La señora March sonrió y comenzó enseguida, porque había contado
historias a aquel auditorio durante muchos años y sabía cómo complacerlo.
—Había una vez cuatro chicas que tenían lo bastante para comer y
vestirse, no pocas comodidades y placeres, buenos amigos, benévolos padres
que las amaban tiernamente y todavía no estaban contentas. (Al llegar aquí,
las oyentes se miraron a hurtadillas y se pusieron a coser diligentemente.)
Estas chicas deseaban ser buenas y tomaron excelentes resoluciones; pero por
una cosa o por otra, no lograban cumplirlas muy bien, y con frecuencia
decían: «¡Si tuviéramos tal o cual cosa!» o «¡si pudiéramos hacer esto o
aquello!», olvidando completamente cuánto tenían ya y cuántas cosas
agradables podían ya hacer.
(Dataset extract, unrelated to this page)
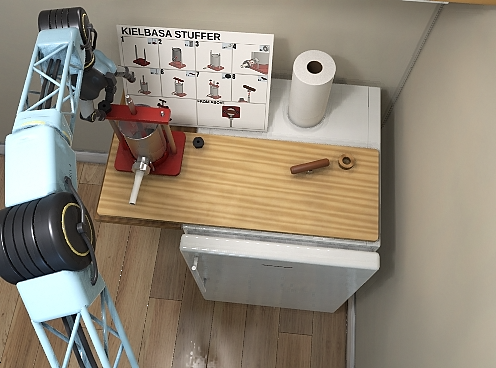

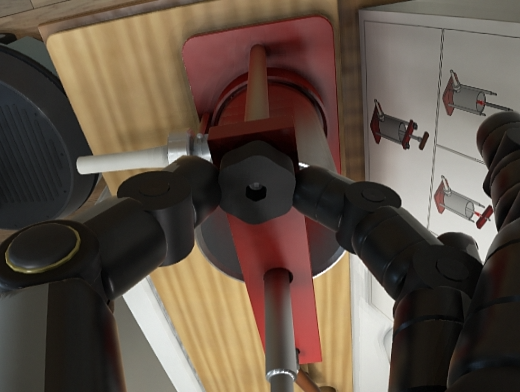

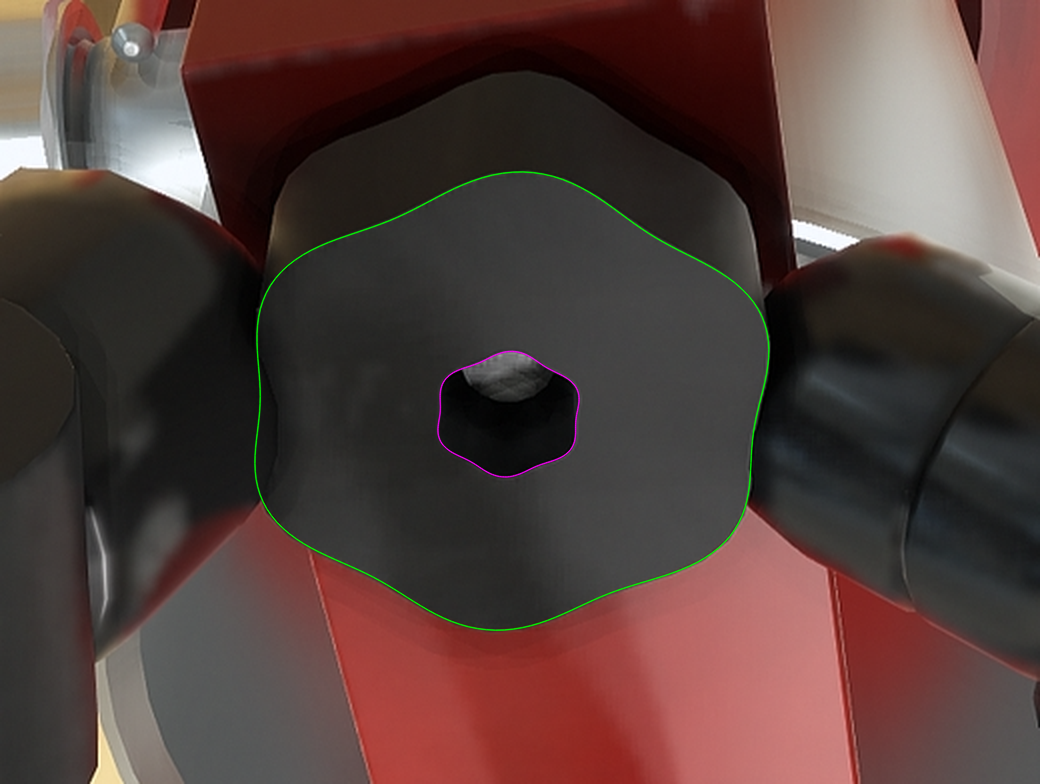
Fueron y preguntaron a una vieja qué métodos
podrían usar para ser felices, y ella les dijo: «Cuando se sientan descontentas,
piensen en lo que poseen y estén agradecidas.» (Aquí Jo levantó la cabeza,
como si fuera a hablar, pero no lo hizo, al notar que la historia no había
terminado.) Como eran chicas razonables, decidieron seguir el consejo, y
quedaron sorprendidas al ver lo ricas que eran. Una descubrió que el dinero
no podía evitar que la vergüenza y la tristeza entraran en las casas de los
ricos; otra, que, aunque pobre, era mucho más feliz con su juventud, salud y
buen humor, que cierta señora, vieja y descontentadiza, que no sabía gozar de
sus comodidades; una tercera, que desagradable como era trabajar en la
cocina, era más desagradable tener que pedirlo como una limosna, y la cuarta,
que las sortijas de cornalina no eran tan valiosas como la buena conducta.
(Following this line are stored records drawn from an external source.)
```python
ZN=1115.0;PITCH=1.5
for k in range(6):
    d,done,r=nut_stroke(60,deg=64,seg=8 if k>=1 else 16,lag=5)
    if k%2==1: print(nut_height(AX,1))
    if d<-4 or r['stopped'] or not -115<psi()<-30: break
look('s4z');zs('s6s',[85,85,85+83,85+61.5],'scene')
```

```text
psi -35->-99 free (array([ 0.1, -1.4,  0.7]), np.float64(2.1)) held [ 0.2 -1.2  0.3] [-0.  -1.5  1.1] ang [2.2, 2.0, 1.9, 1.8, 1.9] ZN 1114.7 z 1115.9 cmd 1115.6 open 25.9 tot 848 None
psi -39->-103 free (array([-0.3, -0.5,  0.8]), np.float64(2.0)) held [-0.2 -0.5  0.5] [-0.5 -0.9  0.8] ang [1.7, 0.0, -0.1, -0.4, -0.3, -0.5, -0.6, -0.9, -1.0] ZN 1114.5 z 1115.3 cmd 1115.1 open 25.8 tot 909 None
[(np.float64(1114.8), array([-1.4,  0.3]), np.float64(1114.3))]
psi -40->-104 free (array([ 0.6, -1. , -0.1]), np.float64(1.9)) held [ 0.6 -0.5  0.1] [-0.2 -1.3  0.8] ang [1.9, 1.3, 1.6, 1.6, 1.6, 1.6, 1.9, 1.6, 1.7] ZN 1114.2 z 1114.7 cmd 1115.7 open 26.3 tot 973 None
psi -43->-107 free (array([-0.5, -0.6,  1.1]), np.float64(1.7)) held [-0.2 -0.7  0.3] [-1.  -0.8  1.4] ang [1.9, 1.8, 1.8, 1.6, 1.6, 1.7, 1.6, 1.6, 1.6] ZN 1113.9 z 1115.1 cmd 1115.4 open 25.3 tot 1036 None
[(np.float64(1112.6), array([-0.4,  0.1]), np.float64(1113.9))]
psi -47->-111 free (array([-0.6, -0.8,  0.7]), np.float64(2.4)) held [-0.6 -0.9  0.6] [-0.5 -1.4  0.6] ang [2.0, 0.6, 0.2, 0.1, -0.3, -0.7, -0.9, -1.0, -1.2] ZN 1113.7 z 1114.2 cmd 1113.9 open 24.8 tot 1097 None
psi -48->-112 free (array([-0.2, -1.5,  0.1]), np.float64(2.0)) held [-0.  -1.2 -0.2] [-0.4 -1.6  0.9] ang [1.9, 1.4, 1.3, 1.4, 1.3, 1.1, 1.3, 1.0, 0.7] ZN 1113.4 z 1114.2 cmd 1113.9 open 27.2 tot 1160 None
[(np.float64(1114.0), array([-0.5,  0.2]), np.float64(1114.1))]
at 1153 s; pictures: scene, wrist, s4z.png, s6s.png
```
Así, convinieron en dejar de quejarse, gozar de lo que ya tenían y tratar de
merecerlo, no fuera que lo perdiesen, en vez de que aumentara; y creo que
nunca se arrepintieron de haber seguido el consejo de la vieja.
—Vaya, mamá, qué habilidad para volver nuestros cuentos contra
nosotras y darnos un sermón en lugar de una historia —exclamó Meg.
—A mí me gusta esta clase de sermones; es de la misma clase que los que
solía contarnos papá —dijo Beth, pensativa, poniendo en orden las agujas
sobre la almohadilla de Jo.
—No me quejo nunca tanto como las demás, y ahora tendré más cuidado
todavía, porque lo sucedido a Susie me ha hecho reflexionar —repuso Amy.
—Necesitábamos esa lección y no la olvidaremos. Si lo hacemos,
digamos, como la vieja Cloe en El Tío Tom: piensen en sus bendiciones,
niños, piensen en sus bendiciones —susurró Jo, que no podía resistir la
tentación de sacar un chiste del sermoncito, aunque lo tomase tan en serio como las demás.